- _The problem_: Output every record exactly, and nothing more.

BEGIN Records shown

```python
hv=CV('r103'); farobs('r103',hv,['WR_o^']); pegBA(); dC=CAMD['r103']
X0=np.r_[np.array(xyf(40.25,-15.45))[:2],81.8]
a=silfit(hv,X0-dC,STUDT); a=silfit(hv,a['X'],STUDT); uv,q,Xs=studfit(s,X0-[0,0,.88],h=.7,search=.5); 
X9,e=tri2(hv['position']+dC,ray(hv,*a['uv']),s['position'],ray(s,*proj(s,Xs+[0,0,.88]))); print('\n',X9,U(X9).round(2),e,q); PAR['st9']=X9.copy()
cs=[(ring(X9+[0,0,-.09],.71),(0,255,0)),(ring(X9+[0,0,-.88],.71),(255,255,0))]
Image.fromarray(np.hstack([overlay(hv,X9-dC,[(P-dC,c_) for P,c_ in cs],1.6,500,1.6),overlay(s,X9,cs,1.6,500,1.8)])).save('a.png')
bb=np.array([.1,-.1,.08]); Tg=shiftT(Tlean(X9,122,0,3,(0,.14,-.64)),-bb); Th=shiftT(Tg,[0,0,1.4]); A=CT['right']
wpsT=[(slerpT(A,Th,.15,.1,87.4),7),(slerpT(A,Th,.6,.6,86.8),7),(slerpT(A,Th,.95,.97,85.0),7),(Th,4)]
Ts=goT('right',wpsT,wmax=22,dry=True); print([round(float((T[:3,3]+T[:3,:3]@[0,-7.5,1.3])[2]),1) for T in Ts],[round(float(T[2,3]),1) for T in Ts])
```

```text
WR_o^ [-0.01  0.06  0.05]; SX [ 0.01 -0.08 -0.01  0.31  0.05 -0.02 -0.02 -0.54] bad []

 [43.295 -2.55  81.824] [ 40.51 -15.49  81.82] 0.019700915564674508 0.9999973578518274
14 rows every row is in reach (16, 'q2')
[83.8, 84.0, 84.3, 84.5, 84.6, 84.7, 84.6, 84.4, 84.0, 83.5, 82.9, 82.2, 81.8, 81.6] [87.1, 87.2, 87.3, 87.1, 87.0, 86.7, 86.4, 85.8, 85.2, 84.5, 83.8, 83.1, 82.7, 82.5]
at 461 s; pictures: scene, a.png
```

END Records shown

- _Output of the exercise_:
```python
hv=CV('r103'); farobs('r103',hv,['WR_o^']); pegBA(); dC=CAMD['r103']
X0=np.r_[np.array(xyf(40.25,-15.45))[:2],81.8]
a=silfit(hv,X0-dC,STUDT); a=silfit(hv,a['X'],STUDT); uv,q,Xs=studfit(s,X0-[0,0,.88],h=.7,search=.5); 
X9,e=tri2(hv['position']+dC,ray(hv,*a['uv']),s['position'],ray(s,*proj(s,Xs+[0,0,.88]))); print('\n',X9,U(X9).round(2),e,q); PAR['st9']=X9.copy()
cs=[(ring(X9+[0,0,-.09],.71),(0,255,0)),(ring(X9+[0,0,-.88],.71),(255,255,0))]
Image.fromarray(np.hstack([overlay(hv,X9-dC,[(P-dC,c_) for P,c_ in cs],1.6,500,1.6),overlay(s,X9,cs,1.6,500,1.8)])).save('a.png')
bb=np.array([.1,-.1,.08]); Tg=shiftT(Tlean(X9,122,0,3,(0,.14,-.64)),-bb); Th=shiftT(Tg,[0,0,1.4]); A=CT['right']
wpsT=[(slerpT(A,Th,.15,.1,87.4),7),(slerpT(A,Th,.6,.6,86.8),7),(slerpT(A,Th,.95,.97,85.0),7),(Th,4)]
Ts=goT('right',wpsT,wmax=22,dry=True); print([round(float((T[:3,3]+T[:3,:3]@[0,-7.5,1.3])[2]),1) for T in Ts],[round(float(T[2,3]),1) for T in Ts])
```

```text
WR_o^ [-0.01  0.06  0.05]; SX [ 0.01 -0.08 -0.01  0.31  0.05 -0.02 -0.02 -0.54] bad []

 [43.295 -2.55  81.824] [ 40.51 -15.49  81.82] 0.019700915564674508 0.9999973578518274
14 rows every row is in reach (16, 'q2')
[83.8, 84.0, 84.3, 84.5, 84.6, 84.7, 84.6, 84.4, 84.0, 83.5, 82.9, 82.2, 81.8, 81.6] [87.1, 87.2, 87.3, 87.1, 87.0, 86.7, 86.4, 85.8, 85.2, 84.5, 83.8, 83.1, 82.7, 82.5]
at 461 s; pictures: scene, a.png
```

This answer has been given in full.